USP/HCRP - Hospital das Clínicas de Ribeirão Preto (SP) — Prova 2019
Homem, 45 anos, hipertenso e diabético há 10 anos. Há 4 meses apresentava-se assintomático, com PA: 128 x 82 mmHg e os seguintes exames laboratoriais: creatinina: 1,0 mg/dl, ureia: 33 mg/dl, hemoglobina glicada: 6,9% urina I sem alterações e proteinúria: 120 mg/24hs (VR < 150 mg/24hs). Há 3 meses fez uso de cetoprofeno, durante 1 semana, por dor em ombro. Há 1 mês refere urina espumosa e aumento da pressão arterial. Exames laboratoriais atuais: creatinina: 3,8 mg/dl. ureia: 118 mg/dl, hemoglobina glicada: 7,2%, urina I: proteína 2+, hemácias: 250 por campo (15% de acantócitos) e proteinúria: 1700 mg/24hs. Qual é o diagnóstico mais provável?
Declínio rápido da função renal + proteinúria + hematúria dismórfica (acantócitos) = Glomerulonefrite Rapidamente Progressiva.
A Glomerulonefrite Rapidamente Progressiva (GRP) é caracterizada por uma perda rápida da função renal, geralmente em semanas a meses. A presença de acantócitos no sedimento urinário é um forte indicativo de sangramento glomerular, diferenciando-a de outras causas de injúria renal aguda e apontando para uma doença glomerular inflamatória grave.

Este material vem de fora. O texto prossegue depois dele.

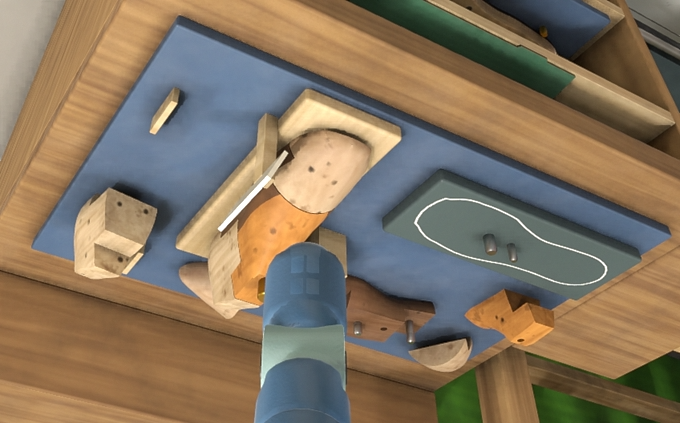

A Glomerulonefrite Rapidamente Progressiva (GRP) é uma síndrome clínica caracterizada por uma perda rápida e progressiva da função renal, que se manifesta como um aumento da creatinina sérica em mais de 50% em um período de dias a meses. É uma emergência nefrológica que, se não tratada prontamente, pode levar à doença renal terminal. A GRP pode ser primária (idiopática) ou secundária a doenças sistêmicas como vasculites (ANCA-associadas), lúpus eritematoso sistêmico ou síndrome de Goodpasture. O diagnóstico da GRP é baseado na tríade de injúria renal aguda, proteinúria e um sedimento urinário ativo com hematúria dismórfica (especialmente acantócitos) e cilindros hemáticos. A biópsia renal é fundamental para confirmar o diagnóstico, identificar o tipo histológico (presença de crescentes glomerulares) e guiar o tratamento. A presença de crescentes em mais de 50% dos glomérulos é patognomônica. O caso clínico ilustra bem a apresentação típica, com a rápida deterioração da função renal e os achados urinários característicos. O tratamento da GRP é agressivo e visa suprimir a resposta inflamatória para preservar a função renal. Geralmente envolve corticosteroides em altas doses (pulsoterapia com metilprednisolona) e agentes imunossupressores como ciclofosfamida ou rituximabe, além de plasmaférese em casos selecionados (ex: síndrome de Goodpasture). O prognóstico depende da rapidez do diagnóstico e início do tratamento, bem como da extensão do dano renal no momento da apresentação.
Os principais achados incluem um rápido aumento da creatinina sérica, proteinúria significativa (geralmente na faixa nefrítica), e um sedimento urinário ativo com hematúria, leucocitúria e, crucialmente, hemácias dismórficas como os acantócitos, que indicam sangramento de origem glomerular.
A Nefropatia Diabética geralmente tem uma progressão mais lenta da disfunção renal e, embora cause proteinúria, raramente apresenta um sedimento urinário com hematúria dismórfica ou acantócitos. A GRP, por outro lado, cursa com deterioração renal aguda e achados de inflamação glomerular ativa na urina.
O cetoprofeno, um AINE, pode causar injúria renal aguda, incluindo nefrite túbulo-intersticial aguda. No entanto, a presença de acantócitos e a proteinúria elevada no paciente apontam mais fortemente para uma doença glomerular, embora a nefrotoxicidade por AINEs possa ter contribuído para a injúria renal de base ou agravado o quadro.